The ability to test the SFSI/CASI combination against other sensors, AVIRIS and Probe I, at a common and well characterized site such as the Dragon Pit provides the ability to really identify the relative advantages and limitations of different sensors and the information extraction and verification methodologies. This clearly ties into commercialization and market strategy as part of knowing the competition and in identifying technical areas for hyperspectral techniques and accuracy assessments that need to be addressed before going fully operational in the commercial world.

APPLICATION OF STUDY AREAS TO POTENTIAL COMMERCIALIZATION AND MARKETS

The Dragon open pit clay mine in the Tintic District is fairly innocuous chemically, and so on its own is a low priority for reclamation other than for removal of physical hazards. Nonetheless, this mine was chosen as a case study because it serves as a common analysis and reference site for testing multiple hyperspectral sensors and processing techniques within the context of the EPA Utah AML project.

The clay mine also served as an excellent test of hyperspectral technology for discerning fine differences among clay minerals, in this case halloysite and kaolinite. This by itself may seem academically of interest. However, this finding has potential for environmental markets by proving the technology's ability to discern important, fine mineralogical and chemical differences among mine and mill wastes, as well as other wastes, that can affect their prioritization for further investigation and remediation.

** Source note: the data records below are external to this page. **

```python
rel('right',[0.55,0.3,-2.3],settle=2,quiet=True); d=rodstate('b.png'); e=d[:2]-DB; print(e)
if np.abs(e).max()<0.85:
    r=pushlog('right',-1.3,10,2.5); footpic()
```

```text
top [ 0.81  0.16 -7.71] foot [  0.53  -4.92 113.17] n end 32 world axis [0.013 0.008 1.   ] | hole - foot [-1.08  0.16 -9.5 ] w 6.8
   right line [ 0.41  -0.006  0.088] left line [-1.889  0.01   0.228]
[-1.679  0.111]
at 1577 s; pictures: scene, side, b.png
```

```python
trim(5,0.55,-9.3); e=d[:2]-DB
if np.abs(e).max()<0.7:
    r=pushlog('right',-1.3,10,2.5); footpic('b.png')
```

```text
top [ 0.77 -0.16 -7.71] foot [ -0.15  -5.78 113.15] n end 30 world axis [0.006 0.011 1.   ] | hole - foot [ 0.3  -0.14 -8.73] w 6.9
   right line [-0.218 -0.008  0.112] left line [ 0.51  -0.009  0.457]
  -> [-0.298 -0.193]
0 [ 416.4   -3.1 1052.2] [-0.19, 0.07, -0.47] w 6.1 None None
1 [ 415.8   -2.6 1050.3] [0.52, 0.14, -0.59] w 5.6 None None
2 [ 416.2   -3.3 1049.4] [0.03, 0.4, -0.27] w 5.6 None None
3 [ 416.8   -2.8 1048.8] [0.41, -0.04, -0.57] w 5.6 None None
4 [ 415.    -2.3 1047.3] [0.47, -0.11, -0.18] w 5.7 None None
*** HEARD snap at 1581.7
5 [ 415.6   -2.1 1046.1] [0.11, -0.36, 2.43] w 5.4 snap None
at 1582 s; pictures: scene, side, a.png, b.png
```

Some clays have great ability to adsorb or absorb metals and other contaminants, and subsequently release them to the environment when chemical conditions change. Ability to identify differences among clays, therefore, is an important aspect of proof of the technology and for making inroads to the environmental industry for further commercialization and marketing.

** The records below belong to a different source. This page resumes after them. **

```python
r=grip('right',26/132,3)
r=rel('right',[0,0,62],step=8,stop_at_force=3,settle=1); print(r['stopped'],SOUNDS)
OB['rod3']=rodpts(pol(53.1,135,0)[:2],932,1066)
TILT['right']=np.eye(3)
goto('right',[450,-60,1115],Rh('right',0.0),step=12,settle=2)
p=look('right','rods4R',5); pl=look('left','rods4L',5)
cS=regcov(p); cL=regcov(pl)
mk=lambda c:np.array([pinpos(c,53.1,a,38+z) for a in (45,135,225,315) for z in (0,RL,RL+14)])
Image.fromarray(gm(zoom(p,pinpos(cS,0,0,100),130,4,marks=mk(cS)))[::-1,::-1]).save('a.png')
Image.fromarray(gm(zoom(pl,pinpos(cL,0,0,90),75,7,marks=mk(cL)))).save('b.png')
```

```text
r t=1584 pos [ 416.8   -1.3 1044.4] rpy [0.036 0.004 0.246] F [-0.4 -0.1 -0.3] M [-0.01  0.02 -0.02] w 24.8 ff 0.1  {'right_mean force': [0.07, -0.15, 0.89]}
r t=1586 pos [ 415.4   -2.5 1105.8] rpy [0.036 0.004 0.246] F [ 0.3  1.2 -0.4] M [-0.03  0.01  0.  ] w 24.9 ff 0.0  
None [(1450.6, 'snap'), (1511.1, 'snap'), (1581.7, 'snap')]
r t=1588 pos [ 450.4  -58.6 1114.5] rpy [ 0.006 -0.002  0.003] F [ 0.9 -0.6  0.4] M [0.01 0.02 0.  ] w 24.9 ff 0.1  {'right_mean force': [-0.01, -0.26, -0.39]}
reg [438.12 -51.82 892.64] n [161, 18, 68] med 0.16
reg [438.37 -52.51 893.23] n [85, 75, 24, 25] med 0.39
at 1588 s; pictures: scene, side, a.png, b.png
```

COMMERCIAL IMPLICATIONS OF RESULTS

The Dragon Pit area provides an example of assessing potential environmental impacts from what at first glance appears to be a potentially hazardous site. As shown in the case study (Volume V), the in-place and waste materials are strongly, eye-catchingly colored, conditions that would lead a casual observer to believe that something in the materials must be of environmental interest.

The initial assumption could be that the strongly yellow materials are jarosite, thereby indicating acid-production potential, and that the bright red iron oxides are related to oxidized sulfides. Ground spectral and hyperspectral surveys of such a site are very important for proving or disproving this potentially costly hypothesis. Commercially, the ability to identify innocuous sites is as important to potentially responsible parties (PRPs in EPA parlance) and regulatory agencies as knowing where the greatest hazards are that need remedial action.

The ability to discriminate fine differences among the clays and map distributions at this mine serves as a commercializeable example for both environmental and clay mining markets. The ability to test the SFSI/CASI combination against other sensors, AVIRIS and Probe I, at a common and well characterized site provides the ability to really identify the relative advantages and limitations of different sensors without the distraction of differing site conditions from study area to study area as has been common in available past comparisons. This clearly ties into commercialization and market strategy as part of knowing the competition and in identifying technical areas for hyperspectral sensors and techniques that need to be addressed before going fully operational in the commercial world.